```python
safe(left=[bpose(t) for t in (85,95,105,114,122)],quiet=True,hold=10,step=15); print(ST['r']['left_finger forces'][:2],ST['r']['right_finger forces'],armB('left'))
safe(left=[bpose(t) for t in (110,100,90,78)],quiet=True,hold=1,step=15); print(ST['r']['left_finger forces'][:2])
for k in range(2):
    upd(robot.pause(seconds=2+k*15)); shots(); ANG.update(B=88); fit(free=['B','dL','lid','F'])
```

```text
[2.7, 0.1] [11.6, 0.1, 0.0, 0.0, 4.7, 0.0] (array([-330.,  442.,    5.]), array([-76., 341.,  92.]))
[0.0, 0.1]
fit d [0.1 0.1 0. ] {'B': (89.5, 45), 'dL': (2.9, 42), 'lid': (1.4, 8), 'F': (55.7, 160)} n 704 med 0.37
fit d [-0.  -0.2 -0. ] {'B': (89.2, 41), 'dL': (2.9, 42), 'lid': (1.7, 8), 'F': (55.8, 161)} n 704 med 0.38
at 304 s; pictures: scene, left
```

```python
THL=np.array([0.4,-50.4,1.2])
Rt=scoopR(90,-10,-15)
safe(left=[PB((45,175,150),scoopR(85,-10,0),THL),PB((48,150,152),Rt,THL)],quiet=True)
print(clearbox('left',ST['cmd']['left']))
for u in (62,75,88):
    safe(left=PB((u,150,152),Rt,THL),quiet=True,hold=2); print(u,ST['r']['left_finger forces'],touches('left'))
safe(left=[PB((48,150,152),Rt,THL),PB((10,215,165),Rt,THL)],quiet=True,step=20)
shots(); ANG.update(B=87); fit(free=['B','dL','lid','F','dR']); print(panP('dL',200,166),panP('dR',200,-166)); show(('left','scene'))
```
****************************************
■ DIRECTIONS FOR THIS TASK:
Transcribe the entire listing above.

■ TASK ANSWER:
```python
safe(left=[bpose(t) for t in (85,95,105,114,122)],quiet=True,hold=10,step=15); print(ST['r']['left_finger forces'][:2],ST['r']['right_finger forces'],armB('left'))
safe(left=[bpose(t) for t in (110,100,90,78)],quiet=True,hold=1,step=15); print(ST['r']['left_finger forces'][:2])
for k in range(2):
    upd(robot.pause(seconds=2+k*15)); shots(); ANG.update(B=88); fit(free=['B','dL','lid','F'])
```

```text
[2.7, 0.1] [11.6, 0.1, 0.0, 0.0, 4.7, 0.0] (array([-330.,  442.,    5.]), array([-76., 341.,  92.]))
[0.0, 0.1]
fit d [0.1 0.1 0. ] {'B': (89.5, 45), 'dL': (2.9, 42), 'lid': (1.4, 8), 'F': (55.7, 160)} n 704 med 0.37
fit d [-0.  -0.2 -0. ] {'B': (89.2, 41), 'dL': (2.9, 42), 'lid': (1.7, 8), 'F': (55.8, 161)} n 704 med 0.38
at 304 s; pictures: scene, left
```

```python
THL=np.array([0.4,-50.4,1.2])
Rt=scoopR(90,-10,-15)
safe(left=[PB((45,175,150),scoopR(85,-10,0),THL),PB((48,150,152),Rt,THL)],quiet=True)
print(clearbox('left',ST['cmd']['left']))
for u in (62,75,88):
    safe(left=PB((u,150,152),Rt,THL),quiet=True,hold=2); print(u,ST['r']['left_finger forces'],touches('left'))
safe(left=[PB((48,150,152),Rt,THL),PB((10,215,165),Rt,THL)],quiet=True,step=20)
shots(); ANG.update(B=87); fit(free=['B','dL','lid','F','dR']); print(panP('dL',200,166),panP('dR',200,-166)); show(('left','scene'))
```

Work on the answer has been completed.